Not only did the Romans adopt Bacchus, they also embellished him with new myths and provided him with a sidekick—Silenus—a bloated middle-aged inebriate who carried around a bulging wine skin, and who served the drinks at mythical revels. However, while the powers of the god of wine were extended in fiction, belief in their truth diminished. The Roman Bacchus was less of a mystery than the Greek variety. He was another statue on a crowded shelf, invoked as a figure of speech rather than venerated as an object of faith. Wine became a secular substance, and the Romans no longer thought it necessary to blame drunkenness on possession by a god. In the absence of such magical associations, the effects of drinking were scrutinized with more critical eyes.
The poet Horace, in his
Epistles,
ridiculed the notion that since wine inspired writers writers should be drunk. Noting that “from the moment Liber enlisted brain-sick poets among his satyrs and fauns, the sweet muses, as a rule, have had a scent of wine about them in the morning,” and that would-be poets “have never ceased to vie in wine drinking by night and to reek of it by day,” he pointed out that this was to mistake the symptoms for the cause and was as futile as dressing up like Cato without possessing Cato’s virtues. Horace was, however, a fervent advocate of alcohol per se, so long as it was consumed in accordance with his motto, “Let Moderation Reign!” In the right quantities, in his opinion, wine could be a miracle worker: “It unlocks secrets, bids hopes be fulfilled, thrusts the coward onto the battlefield, takes the load from anxious hearts. The flowing bowl—whom has it not made eloquent? Whom has it not made free even amid pinching poverty ?”

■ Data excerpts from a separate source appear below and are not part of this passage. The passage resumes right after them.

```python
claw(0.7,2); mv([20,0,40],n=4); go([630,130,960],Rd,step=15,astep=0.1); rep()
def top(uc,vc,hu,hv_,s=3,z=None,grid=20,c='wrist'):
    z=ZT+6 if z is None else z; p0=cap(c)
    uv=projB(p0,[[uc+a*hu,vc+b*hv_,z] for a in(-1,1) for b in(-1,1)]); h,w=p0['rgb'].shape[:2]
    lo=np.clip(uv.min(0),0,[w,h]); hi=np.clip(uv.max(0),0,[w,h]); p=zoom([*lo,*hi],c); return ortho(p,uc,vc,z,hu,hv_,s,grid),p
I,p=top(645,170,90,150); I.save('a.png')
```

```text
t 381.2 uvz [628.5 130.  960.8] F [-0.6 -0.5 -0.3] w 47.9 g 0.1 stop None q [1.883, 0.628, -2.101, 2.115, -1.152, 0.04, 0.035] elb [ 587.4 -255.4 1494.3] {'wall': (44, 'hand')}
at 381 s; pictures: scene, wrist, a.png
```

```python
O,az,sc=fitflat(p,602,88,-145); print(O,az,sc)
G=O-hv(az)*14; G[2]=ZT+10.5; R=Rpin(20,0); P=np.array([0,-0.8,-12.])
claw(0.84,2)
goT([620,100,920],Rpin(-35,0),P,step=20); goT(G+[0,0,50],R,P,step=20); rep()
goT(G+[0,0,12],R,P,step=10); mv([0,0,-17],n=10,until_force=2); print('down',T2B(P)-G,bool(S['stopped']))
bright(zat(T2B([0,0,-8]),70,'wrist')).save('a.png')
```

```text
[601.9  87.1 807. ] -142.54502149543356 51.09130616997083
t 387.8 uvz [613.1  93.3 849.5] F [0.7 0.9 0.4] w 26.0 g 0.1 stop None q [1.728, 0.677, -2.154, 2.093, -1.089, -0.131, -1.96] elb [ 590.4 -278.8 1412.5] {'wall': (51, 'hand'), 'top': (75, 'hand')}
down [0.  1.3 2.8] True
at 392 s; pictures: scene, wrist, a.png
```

In addition to ridiculing drunken poets and praising temperate drinking, Horace also satirized the prevailing fashions for fine wines and for consuming too much of them. He singled out for especial ridicule the trend toward ever more elaborate drinking rituals in the style of the Grecian symposium and poured scorn upon the vogue for ceremony. He was, however, swimming against the tide. The Romans of the imperial era had fallen in love with ostentation—magnificence was in as much as Hellenism—and they developed a domestic version of the symposium at which they might display their wealth and taste.
The Roman dinner party, or
convivium,
differed from its model in many aspects. Wine was served before, with, and after food, whereas in Greece the drinking had begun only after eating had ended. Most significantly, women were admitted to the dinner table, where they drank with the same gusto as their male counterparts. Rome, once noted for the sobriety of its women, became known for its drunkardesses. Their excesses attracted the attention of its satirists. The poet Martial pictured one such Latin maenad trying to hide the alcohol on her breath by not speaking; to no avail for her uncontrolled belching released its odor.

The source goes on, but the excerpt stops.